Among other things, provision may be made to adapt the value of the threshold angle D0, the time period T0 and the slope of the curve 22 as a function of the initial absolute position of the throttle valve 1 and, for example, to allow a faster rotational movement when the throttle valve is already in a position in which the intake line is half open, that is to say with a vehicle engine that is revving vigorously and is thus more ready for acceleration.

Conversely, the absolute angle sensor 8 can be replaced by a relative motion sensor, for example an accelerometer, from whose measured values the microprocessor determines relative rotational movements.

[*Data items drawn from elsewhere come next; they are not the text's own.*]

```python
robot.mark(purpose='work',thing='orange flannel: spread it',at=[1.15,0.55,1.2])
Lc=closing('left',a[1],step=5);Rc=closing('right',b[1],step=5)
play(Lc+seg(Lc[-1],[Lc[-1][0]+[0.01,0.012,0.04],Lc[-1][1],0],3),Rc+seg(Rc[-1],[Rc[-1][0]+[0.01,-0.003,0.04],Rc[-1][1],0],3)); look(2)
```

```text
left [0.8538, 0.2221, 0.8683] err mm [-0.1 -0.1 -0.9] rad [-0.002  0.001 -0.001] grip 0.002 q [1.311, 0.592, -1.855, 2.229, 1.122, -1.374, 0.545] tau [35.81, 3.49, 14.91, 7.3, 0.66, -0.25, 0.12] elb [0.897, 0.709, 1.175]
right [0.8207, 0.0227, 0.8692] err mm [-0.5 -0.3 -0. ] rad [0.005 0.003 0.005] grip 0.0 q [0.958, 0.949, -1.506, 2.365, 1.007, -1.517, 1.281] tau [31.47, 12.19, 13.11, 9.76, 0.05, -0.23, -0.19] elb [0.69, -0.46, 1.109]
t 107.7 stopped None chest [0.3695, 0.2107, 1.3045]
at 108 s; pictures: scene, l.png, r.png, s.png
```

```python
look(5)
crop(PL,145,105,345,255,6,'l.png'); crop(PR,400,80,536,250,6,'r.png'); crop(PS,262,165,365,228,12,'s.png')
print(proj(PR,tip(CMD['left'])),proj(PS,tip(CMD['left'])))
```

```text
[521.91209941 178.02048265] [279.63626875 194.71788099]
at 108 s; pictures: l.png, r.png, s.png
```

Of course, the elements of the supply system could also perform movements other than rotational ones.

Claims (4)

1. System for supplying an internal combustion engine of a vehicle with combustion gas, the system having an inlet throttle valve (1) in an inlet line (2) which is firmly connected in its movement to a shaft (4) of a servomotor (5), the servomotor (5) in turn being firmly connected in its movement to a mechanical control element (10-12), and a device (8) for determining the movement of the engine (5) caused by the control element (10-12) with respect to a rest position, the mechanical control element (10-12) directly controlling the movement of the engine (5), characterized in that a microprocessor (7) is provided in order to cyclically compare the movement of the engine (5) with a threshold value (D0) of the movement of its shaft (4) and the throttle valve (1) after a certain period of time (T0) and in this way to determine the movement of the shaft (4) of the engine (5) and therefore the throttle valve (1) in order to limit the speed of movement of the shaft (4) by causing a complementary and progressive movement of this shaft. 2. Supply system according to claim 1, in which a travel limit indicator (15) firmly connected to the shaft (4) of the servomotor (5) is designed to move between two stops (16-17) of the housing (6) of the servomotor (5). 3. Supply system according to one of claims 1 and 2, in which the servomotor (5) is a rotating motor. 4. Supply system according to one of claims 1 to 3, in which the servo motor (5) is a stepper motor.